I can relate to the concern over having enough medication on hand at all times because I do the same thing. Last summer, I took my daughter and niece on a road trip from California to the Galveston, Texas area. Trying to determine how much of the daily meds I would need and how much to take as a "just in case" measure was the most stressful part of planning the trip, LOL!

Lisa Moon

I rather wish I could say I can't personally relate, but oh, MY can I ever!

There have been many chilling reminders of just how dependent I am on the combination of meds my doctors and I have tweaked until finding what seems to work well enough to give me a life, yet not leave me medicated to the point of drooling...

I shall give you the most recent incident. :)

I attended a doctor's appointment with my teenaged son the other week, as I both wanted to make sure he received the referral to an allergist we sought and also to scope out the new doctor who had taken over for the former one, who has recently moved across the country.

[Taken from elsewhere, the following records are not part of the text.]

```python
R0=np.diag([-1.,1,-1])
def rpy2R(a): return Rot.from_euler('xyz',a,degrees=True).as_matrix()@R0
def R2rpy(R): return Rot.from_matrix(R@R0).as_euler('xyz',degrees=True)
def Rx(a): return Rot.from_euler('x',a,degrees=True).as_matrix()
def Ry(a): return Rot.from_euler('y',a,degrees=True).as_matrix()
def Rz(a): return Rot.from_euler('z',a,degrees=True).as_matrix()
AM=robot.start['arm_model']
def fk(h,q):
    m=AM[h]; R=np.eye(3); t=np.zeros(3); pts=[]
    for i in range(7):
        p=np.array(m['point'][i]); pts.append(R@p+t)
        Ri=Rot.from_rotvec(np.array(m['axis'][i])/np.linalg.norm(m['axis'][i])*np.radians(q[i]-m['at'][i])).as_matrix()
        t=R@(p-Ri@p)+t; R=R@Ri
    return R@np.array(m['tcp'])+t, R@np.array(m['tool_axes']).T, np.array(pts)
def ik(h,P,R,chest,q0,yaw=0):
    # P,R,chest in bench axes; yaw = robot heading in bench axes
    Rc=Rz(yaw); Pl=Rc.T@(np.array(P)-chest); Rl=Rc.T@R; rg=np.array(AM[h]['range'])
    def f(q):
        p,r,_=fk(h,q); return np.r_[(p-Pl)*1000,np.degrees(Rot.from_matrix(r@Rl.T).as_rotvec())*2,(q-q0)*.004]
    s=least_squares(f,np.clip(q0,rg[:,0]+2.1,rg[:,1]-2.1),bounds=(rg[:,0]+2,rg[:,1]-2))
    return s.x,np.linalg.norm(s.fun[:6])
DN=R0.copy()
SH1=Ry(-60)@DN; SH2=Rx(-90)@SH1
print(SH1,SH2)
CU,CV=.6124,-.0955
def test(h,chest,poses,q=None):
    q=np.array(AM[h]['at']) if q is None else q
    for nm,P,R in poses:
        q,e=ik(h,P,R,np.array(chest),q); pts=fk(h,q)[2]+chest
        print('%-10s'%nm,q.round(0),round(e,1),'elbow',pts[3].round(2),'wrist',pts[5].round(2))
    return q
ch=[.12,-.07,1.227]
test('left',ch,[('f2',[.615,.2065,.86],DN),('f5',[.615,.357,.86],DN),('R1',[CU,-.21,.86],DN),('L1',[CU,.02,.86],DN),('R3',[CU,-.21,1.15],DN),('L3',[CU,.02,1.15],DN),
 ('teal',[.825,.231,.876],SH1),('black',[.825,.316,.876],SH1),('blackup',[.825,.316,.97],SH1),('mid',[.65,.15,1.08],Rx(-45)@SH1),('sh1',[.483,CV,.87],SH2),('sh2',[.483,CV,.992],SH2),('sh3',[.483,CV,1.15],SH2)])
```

In my haste to ensure I arrived at this appointment on time (3 buses, too much walking, not enough time), I missed taking my afternoon set of meds and thought "I'll just get something to drink at the doctor's and take them then." Which of course ended up taking longer than I'd hoped... well, there's a line, it seems, between when I can safely take the meds without repercussion and then the point where I KNOW I'f f*ed it right up.

This was one of the latter times. The nerve meds stop working, so my skin feels like it's crawling off me, my clothes begin to HURT me. I begin to have hot-flashes far before my time ("do I have a fever? is it hot in here/outside?!") and I may begin to feel quite nauseous, to boot. PLUS the pain relieving opiates start to wear off and oh MY does all the pain rushing back at once, coupled with the medication's steady stream exiting my system pack QUITE the whallop!

I begin to complain to my son that (though I'd taken the missed meds by then, they take a while to being working) how I was feeling. He matter-of-factly replied "That's called withdrawal, Mom."

UGH. I retorted that I was't a crack addict, but he calmly informed me that any medication can cause withdrawal symptoms, of course.

Of course! I KNEW this, but was feeling... well, sick and whiney. Rather humbling/humiliating to have your teenager give you a lesson on the effects of medications - he learnt it all in school (they're quite thorough at his school!).